Y quizás ese sea justamente el motivo por el cual hoy pueden convivir las dos narrativas.
Por un lado, es cierto que Entre Ríos mejoró relativamente en algunos segmentos residenciales y que se tomaron medidas provinciales para aliviar tarifas. Eso debe reconocerse.
Pero también es cierto que continúan pendientes muchos de los cambios estructurales que permitirían transformar a la energía en una verdadera ventaja competitiva provincial.
Porque el problema de fondo no es solamente cuánto paga un usuario residencial promedio en una factura determinada. El verdadero desafío es si la energía ayuda o no a generar desarrollo, atraer inversiones y sostener empleo privado.
En ciudades como Concepción del Uruguay, esta discusión deja rápidamente de ser teórica. El costo energético impacta directamente sobre la competitividad de industrias, frigoríficos, comercios, turismo y también sobre sectores emergentes como las empresas de software y servicios tecnológicos, donde la competitividad y los costos operativos cada vez son más importantes.

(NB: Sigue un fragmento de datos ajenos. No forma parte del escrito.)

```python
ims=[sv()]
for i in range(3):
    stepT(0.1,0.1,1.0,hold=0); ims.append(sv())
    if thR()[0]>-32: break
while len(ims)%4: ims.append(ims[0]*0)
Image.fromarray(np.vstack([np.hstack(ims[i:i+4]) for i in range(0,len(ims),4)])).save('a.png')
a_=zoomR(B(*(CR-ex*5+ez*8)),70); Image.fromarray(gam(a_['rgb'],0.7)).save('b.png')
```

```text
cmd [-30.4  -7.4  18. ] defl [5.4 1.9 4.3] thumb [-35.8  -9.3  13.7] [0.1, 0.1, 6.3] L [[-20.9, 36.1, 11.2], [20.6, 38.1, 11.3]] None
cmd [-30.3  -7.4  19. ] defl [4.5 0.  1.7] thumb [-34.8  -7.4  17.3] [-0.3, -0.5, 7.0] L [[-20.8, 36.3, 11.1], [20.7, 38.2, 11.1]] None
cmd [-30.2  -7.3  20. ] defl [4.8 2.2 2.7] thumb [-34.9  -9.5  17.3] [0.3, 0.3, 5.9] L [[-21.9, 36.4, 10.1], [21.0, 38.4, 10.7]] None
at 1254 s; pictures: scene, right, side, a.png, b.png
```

Un ejemplo concreto es el de FEPASA, que recientemente avanzó en inversiones vinculadas a generación solar para reducir costos energéticos y ganar competitividad. Eso demuestra que la energía ya dejó de ser solamente un gasto operativo y pasó a convertirse en una variable estratégica para producir.
Sin embargo, mientras las grandes empresas pueden acceder más fácilmente a este tipo de inversiones, muchas pequeñas y medianas empresas locales todavía encuentran enormes dificultades para financiar procesos de reconversión energética o generación propia.

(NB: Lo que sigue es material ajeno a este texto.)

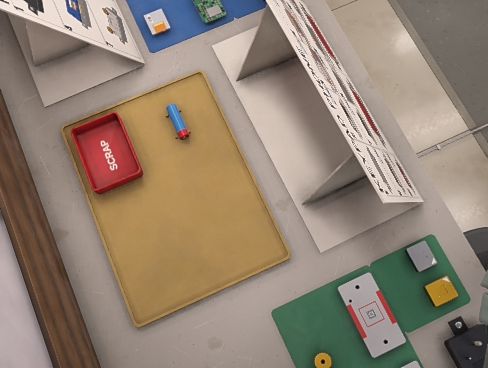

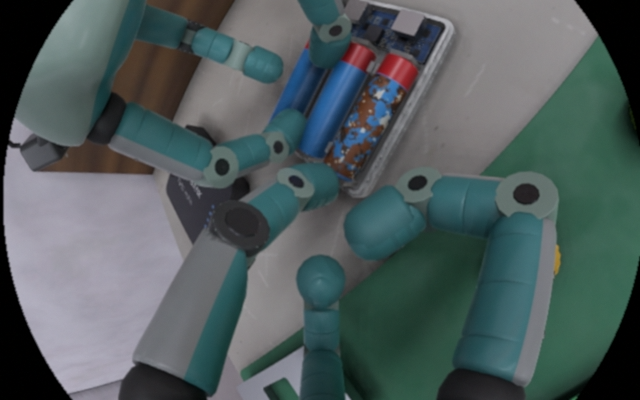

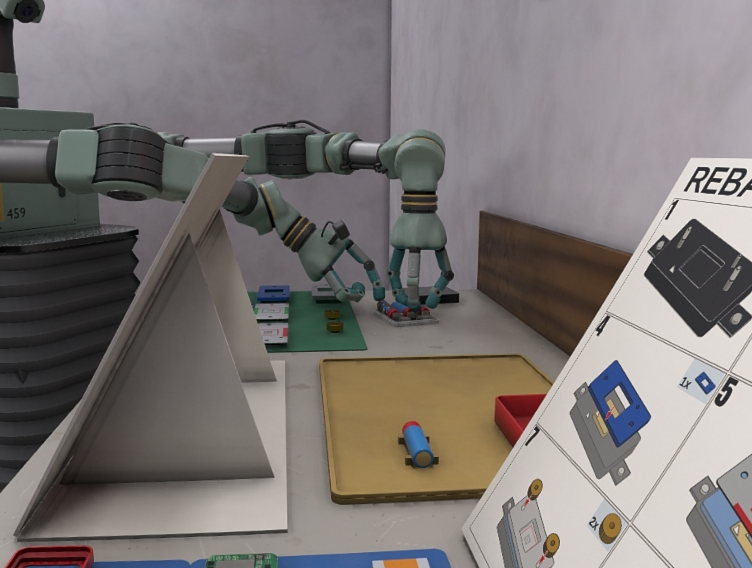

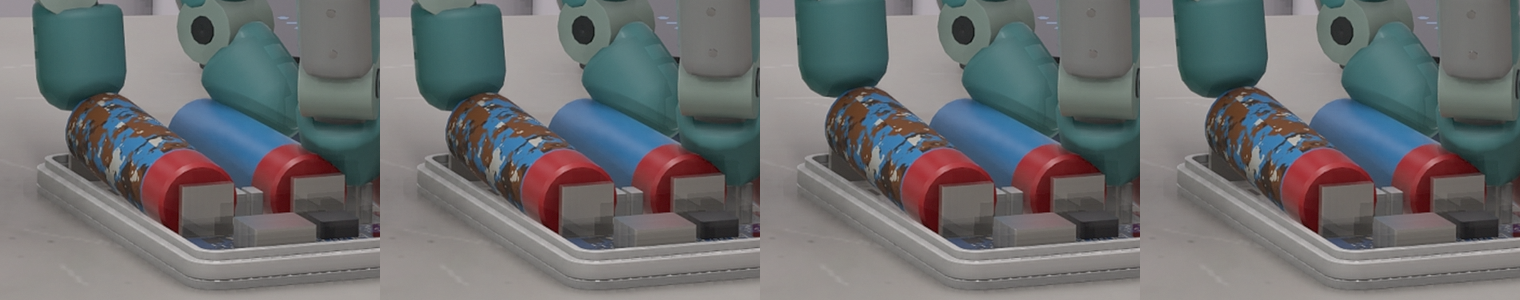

Por eso, cuando hablamos de tarifas eléctricas, no estamos discutiendo solamente una factura residencial. También estamos hablando de empleo privado, inversión, turismo, innovación y oportunidades de desarrollo para nuestras ciudades.
Y quizás allí esté el verdadero desafío hacia adelante: lograr que Entre Ríos no solamente genere energía, sino que también pueda transformarla en una ventaja competitiva concreta para producir, crecer y generar empleo de calidad.